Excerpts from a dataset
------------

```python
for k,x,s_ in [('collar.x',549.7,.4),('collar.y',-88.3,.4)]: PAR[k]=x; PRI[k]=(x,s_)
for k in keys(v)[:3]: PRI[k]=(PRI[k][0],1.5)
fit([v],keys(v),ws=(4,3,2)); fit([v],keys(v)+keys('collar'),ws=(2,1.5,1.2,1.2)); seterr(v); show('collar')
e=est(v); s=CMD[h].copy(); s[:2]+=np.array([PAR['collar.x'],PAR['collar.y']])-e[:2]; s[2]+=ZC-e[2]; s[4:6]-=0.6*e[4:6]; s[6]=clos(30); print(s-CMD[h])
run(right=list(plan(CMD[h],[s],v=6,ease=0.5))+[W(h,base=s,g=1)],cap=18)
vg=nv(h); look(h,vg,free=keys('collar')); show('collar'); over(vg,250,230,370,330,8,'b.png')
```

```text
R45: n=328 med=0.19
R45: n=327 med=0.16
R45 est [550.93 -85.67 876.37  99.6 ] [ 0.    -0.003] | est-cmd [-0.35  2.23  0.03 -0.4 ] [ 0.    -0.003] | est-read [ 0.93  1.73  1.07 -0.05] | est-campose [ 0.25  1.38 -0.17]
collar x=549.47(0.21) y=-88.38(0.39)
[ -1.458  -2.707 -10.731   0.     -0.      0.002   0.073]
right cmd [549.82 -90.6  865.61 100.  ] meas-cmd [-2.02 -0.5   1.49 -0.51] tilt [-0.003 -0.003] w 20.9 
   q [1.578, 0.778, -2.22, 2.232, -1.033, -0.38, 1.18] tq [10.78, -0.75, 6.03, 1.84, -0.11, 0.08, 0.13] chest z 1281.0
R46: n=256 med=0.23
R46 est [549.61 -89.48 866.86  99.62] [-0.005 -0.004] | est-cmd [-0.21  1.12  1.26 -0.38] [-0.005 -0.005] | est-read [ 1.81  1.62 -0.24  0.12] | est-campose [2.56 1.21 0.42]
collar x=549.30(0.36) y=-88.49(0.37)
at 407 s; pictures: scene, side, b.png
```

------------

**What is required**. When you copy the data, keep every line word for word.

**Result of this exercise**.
```python
for k,x,s_ in [('collar.x',549.7,.4),('collar.y',-88.3,.4)]: PAR[k]=x; PRI[k]=(x,s_)
for k in keys(v)[:3]: PRI[k]=(PRI[k][0],1.5)
fit([v],keys(v),ws=(4,3,2)); fit([v],keys(v)+keys('collar'),ws=(2,1.5,1.2,1.2)); seterr(v); show('collar')
e=est(v); s=CMD[h].copy(); s[:2]+=np.array([PAR['collar.x'],PAR['collar.y']])-e[:2]; s[2]+=ZC-e[2]; s[4:6]-=0.6*e[4:6]; s[6]=clos(30); print(s-CMD[h])
run(right=list(plan(CMD[h],[s],v=6,ease=0.5))+[W(h,base=s,g=1)],cap=18)
vg=nv(h); look(h,vg,free=keys('collar')); show('collar'); over(vg,250,230,370,330,8,'b.png')
```

```text
R45: n=328 med=0.19
R45: n=327 med=0.16
R45 est [550.93 -85.67 876.37  99.6 ] [ 0.    -0.003] | est-cmd [-0.35  2.23  0.03 -0.4 ] [ 0.    -0.003] | est-read [ 0.93  1.73  1.07 -0.05] | est-campose [ 0.25  1.38 -0.17]
collar x=549.47(0.21) y=-88.38(0.39)
[ -1.458  -2.707 -10.731   0.     -0.      0.002   0.073]
right cmd [549.82 -90.6  865.61 100.  ] meas-cmd [-2.02 -0.5   1.49 -0.51] tilt [-0.003 -0.003] w 20.9 
   q [1.578, 0.778, -2.22, 2.232, -1.033, -0.38, 1.18] tq [10.78, -0.75, 6.03, 1.84, -0.11, 0.08, 0.13] chest z 1281.0
R46: n=256 med=0.23
R46 est [549.61 -89.48 866.86  99.62] [-0.005 -0.004] | est-cmd [-0.21  1.12  1.26 -0.38] [-0.005 -0.005] | est-read [ 1.81  1.62 -0.24  0.12] | est-campose [2.56 1.21 0.42]
collar x=549.30(0.36) y=-88.49(0.37)
at 407 s; pictures: scene, side, b.png
```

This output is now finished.